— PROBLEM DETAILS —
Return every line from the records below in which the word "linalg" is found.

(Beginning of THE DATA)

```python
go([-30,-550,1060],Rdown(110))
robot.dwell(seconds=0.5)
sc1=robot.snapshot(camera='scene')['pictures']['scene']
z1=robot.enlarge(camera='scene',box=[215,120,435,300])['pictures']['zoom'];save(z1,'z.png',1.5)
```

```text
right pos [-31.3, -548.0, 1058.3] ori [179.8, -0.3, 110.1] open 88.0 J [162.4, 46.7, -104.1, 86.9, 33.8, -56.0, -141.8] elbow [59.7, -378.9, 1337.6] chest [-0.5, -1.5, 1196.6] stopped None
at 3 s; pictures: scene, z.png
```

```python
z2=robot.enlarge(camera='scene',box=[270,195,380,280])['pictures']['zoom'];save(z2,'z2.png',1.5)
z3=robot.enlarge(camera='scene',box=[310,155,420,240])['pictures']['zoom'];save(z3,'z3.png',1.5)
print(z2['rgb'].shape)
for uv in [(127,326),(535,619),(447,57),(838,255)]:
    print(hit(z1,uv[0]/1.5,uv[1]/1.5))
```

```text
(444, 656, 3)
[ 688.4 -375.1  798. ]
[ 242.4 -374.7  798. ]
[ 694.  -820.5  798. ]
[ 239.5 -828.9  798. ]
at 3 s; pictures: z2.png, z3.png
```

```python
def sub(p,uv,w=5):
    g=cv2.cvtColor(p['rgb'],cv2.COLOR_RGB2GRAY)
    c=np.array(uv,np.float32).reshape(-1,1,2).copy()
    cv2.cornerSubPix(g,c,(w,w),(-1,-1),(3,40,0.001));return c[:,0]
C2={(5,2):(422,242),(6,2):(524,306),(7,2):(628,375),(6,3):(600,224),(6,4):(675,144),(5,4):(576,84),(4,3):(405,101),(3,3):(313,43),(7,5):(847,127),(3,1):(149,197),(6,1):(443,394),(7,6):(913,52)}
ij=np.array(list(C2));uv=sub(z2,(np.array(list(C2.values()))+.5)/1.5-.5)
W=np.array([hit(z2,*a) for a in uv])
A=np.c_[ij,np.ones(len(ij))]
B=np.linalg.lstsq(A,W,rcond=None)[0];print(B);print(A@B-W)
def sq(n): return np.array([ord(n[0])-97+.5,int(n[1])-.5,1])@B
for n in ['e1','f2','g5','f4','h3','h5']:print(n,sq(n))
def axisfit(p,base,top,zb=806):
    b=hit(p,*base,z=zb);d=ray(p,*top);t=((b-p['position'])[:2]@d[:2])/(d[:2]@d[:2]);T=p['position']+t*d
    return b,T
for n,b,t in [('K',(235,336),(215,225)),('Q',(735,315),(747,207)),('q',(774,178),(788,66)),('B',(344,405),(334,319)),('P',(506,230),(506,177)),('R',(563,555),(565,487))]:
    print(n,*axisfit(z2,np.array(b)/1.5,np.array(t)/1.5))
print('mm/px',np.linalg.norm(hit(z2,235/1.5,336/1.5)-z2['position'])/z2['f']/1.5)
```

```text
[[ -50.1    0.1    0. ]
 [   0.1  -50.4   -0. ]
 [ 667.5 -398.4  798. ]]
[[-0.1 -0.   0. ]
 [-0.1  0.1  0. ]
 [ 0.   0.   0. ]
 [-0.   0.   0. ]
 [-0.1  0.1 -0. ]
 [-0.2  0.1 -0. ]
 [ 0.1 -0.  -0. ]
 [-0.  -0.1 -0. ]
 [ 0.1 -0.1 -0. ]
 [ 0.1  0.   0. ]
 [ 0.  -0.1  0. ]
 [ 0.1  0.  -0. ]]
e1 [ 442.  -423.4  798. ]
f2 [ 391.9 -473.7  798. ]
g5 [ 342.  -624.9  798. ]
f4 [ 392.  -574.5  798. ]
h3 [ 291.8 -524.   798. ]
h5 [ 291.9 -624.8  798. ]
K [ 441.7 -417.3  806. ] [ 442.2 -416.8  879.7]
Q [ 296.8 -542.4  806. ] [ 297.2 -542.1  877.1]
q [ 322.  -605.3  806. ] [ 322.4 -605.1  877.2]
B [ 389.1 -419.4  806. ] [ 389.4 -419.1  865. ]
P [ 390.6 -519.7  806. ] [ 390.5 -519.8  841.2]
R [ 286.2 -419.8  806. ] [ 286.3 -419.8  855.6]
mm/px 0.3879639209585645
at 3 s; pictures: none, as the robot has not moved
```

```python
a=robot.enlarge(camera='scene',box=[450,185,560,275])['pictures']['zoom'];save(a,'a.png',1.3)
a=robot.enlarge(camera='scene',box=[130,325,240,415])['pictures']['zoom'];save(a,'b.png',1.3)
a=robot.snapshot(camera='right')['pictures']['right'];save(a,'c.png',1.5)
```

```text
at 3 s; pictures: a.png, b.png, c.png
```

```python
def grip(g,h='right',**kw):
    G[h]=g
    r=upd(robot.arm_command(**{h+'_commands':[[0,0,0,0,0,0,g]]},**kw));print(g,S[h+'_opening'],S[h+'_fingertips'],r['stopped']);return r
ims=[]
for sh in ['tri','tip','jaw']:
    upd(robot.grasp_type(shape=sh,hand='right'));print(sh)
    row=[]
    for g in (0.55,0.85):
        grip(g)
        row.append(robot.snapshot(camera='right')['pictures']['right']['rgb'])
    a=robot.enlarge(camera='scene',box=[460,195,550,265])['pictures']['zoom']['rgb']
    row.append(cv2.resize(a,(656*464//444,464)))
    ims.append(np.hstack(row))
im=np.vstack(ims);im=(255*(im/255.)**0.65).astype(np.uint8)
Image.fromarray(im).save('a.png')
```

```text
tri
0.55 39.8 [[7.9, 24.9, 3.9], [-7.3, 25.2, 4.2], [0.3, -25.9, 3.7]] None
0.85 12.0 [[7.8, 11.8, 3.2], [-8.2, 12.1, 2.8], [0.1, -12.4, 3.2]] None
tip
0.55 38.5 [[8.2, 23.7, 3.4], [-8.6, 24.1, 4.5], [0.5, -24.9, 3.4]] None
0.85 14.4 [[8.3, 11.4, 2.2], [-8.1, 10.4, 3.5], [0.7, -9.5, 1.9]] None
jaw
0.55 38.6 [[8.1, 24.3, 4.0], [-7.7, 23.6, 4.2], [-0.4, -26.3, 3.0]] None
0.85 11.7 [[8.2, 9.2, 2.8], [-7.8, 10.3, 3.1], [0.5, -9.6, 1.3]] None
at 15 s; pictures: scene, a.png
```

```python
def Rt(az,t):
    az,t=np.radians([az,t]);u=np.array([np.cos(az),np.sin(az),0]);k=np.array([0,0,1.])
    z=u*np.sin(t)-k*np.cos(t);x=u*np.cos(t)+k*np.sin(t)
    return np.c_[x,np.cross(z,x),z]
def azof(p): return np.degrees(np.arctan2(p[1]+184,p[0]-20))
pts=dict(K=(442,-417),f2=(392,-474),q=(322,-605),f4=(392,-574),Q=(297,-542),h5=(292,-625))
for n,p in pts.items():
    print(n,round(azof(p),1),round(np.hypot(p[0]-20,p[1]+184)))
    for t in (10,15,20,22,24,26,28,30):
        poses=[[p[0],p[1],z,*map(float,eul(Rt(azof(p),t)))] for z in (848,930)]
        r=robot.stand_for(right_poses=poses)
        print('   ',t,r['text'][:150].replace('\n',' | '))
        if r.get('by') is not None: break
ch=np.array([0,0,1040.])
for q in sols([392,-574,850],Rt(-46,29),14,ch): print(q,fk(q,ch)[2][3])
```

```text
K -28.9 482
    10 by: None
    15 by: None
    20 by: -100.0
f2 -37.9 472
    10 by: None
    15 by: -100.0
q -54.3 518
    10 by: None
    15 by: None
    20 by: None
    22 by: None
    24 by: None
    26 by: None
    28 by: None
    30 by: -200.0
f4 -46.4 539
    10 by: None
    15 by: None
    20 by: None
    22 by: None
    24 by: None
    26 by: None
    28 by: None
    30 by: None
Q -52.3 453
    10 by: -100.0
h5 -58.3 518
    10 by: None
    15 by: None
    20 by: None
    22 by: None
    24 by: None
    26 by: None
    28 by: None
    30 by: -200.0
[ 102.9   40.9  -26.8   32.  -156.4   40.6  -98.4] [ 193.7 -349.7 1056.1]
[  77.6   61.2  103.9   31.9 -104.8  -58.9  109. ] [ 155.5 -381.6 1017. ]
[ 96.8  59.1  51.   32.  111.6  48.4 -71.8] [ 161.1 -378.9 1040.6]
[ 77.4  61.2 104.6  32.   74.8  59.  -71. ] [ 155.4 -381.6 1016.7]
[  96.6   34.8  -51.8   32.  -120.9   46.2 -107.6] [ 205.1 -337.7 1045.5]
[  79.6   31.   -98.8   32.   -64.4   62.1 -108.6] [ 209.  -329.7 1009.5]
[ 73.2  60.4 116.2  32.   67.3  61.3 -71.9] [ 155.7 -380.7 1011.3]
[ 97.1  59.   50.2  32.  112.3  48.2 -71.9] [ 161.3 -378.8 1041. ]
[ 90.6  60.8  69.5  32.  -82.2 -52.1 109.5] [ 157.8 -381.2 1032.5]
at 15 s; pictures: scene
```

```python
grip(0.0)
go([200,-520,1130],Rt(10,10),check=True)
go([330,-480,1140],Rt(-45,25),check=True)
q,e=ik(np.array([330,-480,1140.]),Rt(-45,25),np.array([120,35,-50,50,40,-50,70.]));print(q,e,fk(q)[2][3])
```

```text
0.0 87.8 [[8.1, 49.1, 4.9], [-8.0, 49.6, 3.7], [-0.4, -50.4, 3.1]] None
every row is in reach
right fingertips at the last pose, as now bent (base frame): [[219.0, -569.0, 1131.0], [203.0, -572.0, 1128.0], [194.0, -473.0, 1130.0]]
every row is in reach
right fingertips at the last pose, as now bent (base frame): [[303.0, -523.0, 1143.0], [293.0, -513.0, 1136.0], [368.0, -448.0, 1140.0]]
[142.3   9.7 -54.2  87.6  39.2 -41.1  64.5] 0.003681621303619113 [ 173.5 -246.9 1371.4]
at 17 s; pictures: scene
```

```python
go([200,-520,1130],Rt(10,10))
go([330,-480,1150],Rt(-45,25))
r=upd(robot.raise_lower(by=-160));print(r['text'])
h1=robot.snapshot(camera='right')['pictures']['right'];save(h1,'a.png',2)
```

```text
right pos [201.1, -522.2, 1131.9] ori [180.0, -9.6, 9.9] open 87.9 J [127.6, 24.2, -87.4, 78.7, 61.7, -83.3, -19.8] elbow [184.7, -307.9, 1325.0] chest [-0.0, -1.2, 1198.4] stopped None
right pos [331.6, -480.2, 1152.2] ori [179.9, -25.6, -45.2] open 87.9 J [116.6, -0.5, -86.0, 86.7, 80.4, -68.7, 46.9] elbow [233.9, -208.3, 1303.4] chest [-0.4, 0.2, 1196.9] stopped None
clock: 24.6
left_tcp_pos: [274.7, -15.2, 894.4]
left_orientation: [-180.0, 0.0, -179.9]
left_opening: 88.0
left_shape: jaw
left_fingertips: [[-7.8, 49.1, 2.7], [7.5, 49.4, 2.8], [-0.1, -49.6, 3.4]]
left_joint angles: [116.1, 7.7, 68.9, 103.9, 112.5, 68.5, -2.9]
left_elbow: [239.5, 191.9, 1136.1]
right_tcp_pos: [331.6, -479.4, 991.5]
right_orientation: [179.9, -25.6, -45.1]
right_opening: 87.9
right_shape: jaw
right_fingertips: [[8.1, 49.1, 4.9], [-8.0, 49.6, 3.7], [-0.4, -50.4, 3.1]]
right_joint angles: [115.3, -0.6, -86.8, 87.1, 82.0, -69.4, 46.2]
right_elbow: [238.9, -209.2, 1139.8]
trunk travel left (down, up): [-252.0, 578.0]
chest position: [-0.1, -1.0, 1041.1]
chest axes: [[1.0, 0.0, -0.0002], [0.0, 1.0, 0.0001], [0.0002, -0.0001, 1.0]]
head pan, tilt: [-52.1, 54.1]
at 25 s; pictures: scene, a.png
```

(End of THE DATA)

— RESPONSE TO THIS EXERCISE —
B=np.linalg.lstsq(A,W,rcond=None)[0];print(B);print(A@B-W)
print('mm/px',np.linalg.norm(hit(z2,235/1.5,336/1.5)-z2['position'])/z2['f']/1.5)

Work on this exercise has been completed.